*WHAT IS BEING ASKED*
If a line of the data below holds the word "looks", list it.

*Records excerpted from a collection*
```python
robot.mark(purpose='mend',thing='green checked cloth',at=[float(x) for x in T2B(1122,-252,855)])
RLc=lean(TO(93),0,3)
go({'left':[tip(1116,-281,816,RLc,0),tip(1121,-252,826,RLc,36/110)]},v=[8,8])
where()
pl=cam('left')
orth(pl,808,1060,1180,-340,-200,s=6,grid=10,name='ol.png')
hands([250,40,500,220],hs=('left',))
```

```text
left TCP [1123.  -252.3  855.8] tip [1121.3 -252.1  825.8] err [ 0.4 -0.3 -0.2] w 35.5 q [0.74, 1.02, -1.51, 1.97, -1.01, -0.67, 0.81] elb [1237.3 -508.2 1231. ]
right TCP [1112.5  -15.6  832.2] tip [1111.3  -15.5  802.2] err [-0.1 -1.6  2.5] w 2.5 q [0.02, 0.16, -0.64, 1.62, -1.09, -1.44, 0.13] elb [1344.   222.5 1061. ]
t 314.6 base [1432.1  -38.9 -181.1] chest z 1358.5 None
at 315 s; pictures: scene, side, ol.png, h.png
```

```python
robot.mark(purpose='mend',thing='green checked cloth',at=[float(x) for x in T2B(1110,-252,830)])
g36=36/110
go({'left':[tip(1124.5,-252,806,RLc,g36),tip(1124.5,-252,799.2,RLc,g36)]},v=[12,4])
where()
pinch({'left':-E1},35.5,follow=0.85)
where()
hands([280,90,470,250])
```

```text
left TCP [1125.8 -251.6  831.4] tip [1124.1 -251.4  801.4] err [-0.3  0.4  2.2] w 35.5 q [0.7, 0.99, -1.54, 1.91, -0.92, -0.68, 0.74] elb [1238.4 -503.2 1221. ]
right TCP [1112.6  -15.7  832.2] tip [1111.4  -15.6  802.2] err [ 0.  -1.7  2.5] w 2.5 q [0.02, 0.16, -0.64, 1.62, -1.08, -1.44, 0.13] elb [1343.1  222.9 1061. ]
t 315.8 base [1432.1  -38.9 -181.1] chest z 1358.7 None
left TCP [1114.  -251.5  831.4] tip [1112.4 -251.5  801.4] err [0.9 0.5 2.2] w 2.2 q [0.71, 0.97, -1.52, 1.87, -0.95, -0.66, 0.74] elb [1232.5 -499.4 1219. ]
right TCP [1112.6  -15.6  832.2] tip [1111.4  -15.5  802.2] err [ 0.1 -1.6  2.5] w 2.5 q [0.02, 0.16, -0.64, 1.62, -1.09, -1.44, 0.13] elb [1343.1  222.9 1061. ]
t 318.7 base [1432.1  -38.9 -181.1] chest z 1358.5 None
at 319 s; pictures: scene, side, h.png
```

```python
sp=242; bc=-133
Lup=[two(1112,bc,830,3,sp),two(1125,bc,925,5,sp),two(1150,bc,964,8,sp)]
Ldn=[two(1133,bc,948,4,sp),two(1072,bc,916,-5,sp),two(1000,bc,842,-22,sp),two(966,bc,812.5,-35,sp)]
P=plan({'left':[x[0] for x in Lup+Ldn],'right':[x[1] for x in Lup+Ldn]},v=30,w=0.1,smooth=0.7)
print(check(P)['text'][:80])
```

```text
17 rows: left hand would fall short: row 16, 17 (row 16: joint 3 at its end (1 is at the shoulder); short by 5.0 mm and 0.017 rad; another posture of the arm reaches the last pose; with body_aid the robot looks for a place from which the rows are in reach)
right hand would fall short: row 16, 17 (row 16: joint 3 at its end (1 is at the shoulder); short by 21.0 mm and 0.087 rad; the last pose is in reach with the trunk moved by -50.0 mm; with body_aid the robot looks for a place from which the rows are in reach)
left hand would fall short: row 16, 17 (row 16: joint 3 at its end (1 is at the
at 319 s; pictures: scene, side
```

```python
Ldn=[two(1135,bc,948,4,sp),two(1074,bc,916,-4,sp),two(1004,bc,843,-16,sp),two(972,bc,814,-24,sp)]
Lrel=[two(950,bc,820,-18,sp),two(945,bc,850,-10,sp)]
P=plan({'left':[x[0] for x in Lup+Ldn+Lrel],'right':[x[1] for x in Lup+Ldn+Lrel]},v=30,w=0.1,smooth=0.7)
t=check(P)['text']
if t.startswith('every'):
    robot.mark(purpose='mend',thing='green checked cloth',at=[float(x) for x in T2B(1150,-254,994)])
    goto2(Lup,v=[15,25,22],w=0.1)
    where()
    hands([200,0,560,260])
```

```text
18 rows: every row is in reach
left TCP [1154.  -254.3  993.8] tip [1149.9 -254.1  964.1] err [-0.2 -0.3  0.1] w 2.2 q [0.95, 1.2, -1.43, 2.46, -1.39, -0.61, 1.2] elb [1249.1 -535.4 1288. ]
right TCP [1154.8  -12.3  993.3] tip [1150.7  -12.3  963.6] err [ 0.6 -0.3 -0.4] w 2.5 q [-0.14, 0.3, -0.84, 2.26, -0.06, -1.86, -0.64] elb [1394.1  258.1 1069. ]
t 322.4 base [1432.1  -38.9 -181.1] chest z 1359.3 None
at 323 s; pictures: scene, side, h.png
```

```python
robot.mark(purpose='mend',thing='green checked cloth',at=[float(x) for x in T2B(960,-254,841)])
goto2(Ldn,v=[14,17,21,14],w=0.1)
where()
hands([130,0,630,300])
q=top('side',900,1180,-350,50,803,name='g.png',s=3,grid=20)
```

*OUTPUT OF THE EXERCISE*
17 rows: left hand would fall short: row 16, 17 (row 16: joint 3 at its end (1 is at the shoulder); short by 5.0 mm and 0.017 rad; another posture of the arm reaches the last pose; with body_aid the robot looks for a place from which the rows are in reach)
right hand would fall short: row 16, 17 (row 16: joint 3 at its end (1 is at the shoulder); short by 21.0 mm and 0.087 rad; the last pose is in reach with the trunk moved by -50.0 mm; with body_aid the robot looks for a place from which the rows are in reach)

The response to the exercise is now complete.